Entre Encinas

Pilar Gil Adrados


La globalización y la tortilla de patatas

Para los que debemos quedarnos en casa, la vida cotidiana ha reducido la velocidad a la que nos tenía acostumbrados. Ahora la prisa no tiene mucho sentido y han perdido valor por el momento algunos objetivos que hasta ayer eran inaplazables.

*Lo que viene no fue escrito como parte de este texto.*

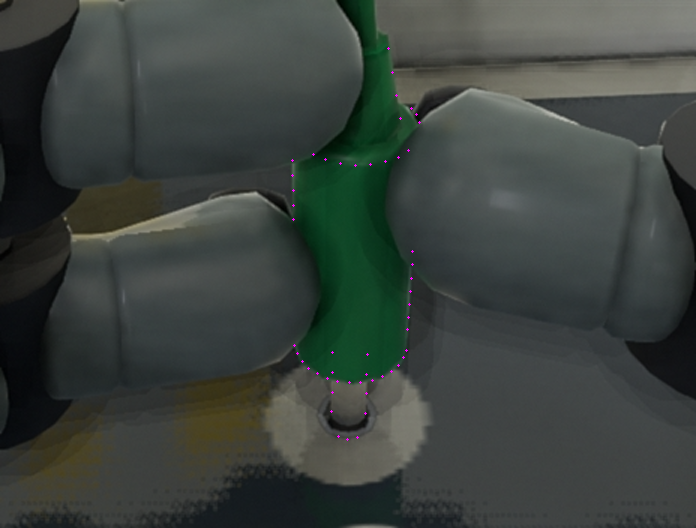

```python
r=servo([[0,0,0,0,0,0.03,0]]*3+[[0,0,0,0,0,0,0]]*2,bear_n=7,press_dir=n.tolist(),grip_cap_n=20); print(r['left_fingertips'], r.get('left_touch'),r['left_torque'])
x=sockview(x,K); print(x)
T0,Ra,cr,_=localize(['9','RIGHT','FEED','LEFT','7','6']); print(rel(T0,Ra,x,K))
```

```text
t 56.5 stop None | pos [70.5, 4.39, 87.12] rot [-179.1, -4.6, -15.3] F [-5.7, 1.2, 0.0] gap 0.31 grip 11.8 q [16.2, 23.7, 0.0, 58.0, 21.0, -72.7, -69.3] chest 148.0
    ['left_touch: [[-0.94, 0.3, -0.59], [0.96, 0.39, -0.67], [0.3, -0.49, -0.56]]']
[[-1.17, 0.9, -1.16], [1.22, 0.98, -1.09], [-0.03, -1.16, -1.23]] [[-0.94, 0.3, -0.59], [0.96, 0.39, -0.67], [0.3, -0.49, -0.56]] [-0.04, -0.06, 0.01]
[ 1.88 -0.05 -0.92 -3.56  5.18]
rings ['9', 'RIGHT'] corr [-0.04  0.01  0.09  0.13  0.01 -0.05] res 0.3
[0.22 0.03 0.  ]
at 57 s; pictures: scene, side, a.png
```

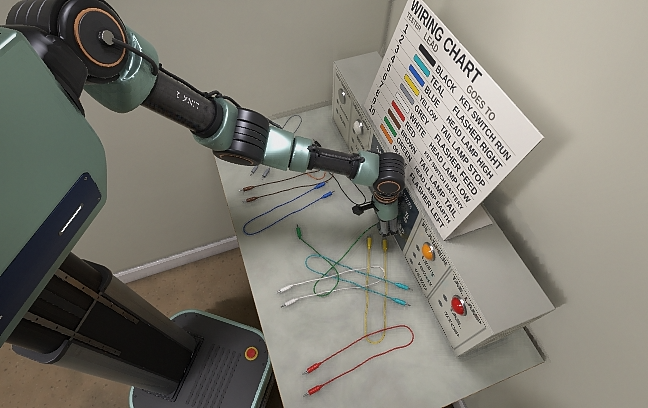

Más aún, si la confinación debes hacerla en una de las, todavía demasiadas, zonas de la geografía española donde la conexión a Internet no es lo eficiente que se requiere para trabajar en remoto e integrarse en la economía digital. Tratar de descargar un documento de tamaño medio te lleva tanto tiempo como necesitó el autor para escribirlo. Te irrita pero como enojarse no te lleva a ningún lado, pues piensas en cómo aprovechar el tiempo. Y qué mejor manera que dedicándolo a las lecturas atrasadas. ¡Siempre hay tanto por leer y por estudiar!

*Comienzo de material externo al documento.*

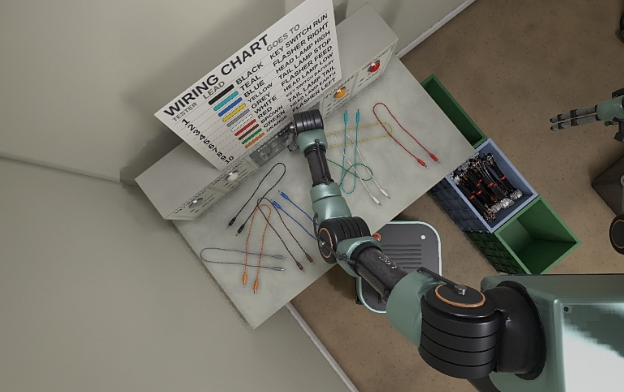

Entre los libros que me esperaban, porque avanzaba en pequeñas dosis de pocas páginas en los escasos ratos libres, tenía ‘Comer y beber. Una historia de la alimentación en España’. Escrito por María Ángeles Pérez Samper, catedrática de Historia Moderna en la Universidad de Barcelona, que ha dedicado muchos años al estudio de la historia de la alimentación desde su perspectiva social y cultural.
Una obra amena e interesante de la que destaco la minuciosa y extraordinaria labor investigadora de la autora, buscando pistas y vestigios en distintas fuentes documentales: novelas, recetarios de la corte, de monasterios y conventos, tratados médicos y farmacéuticos, textos históricos o libros de viajes, así como en obras pictóricas para contarnos como a lo largo de la historia hemos ido incorporando nuevos alimentos a nuestra dieta. Particularmente curioso es como detalla los orígenes de nuestra tortilla de patatas.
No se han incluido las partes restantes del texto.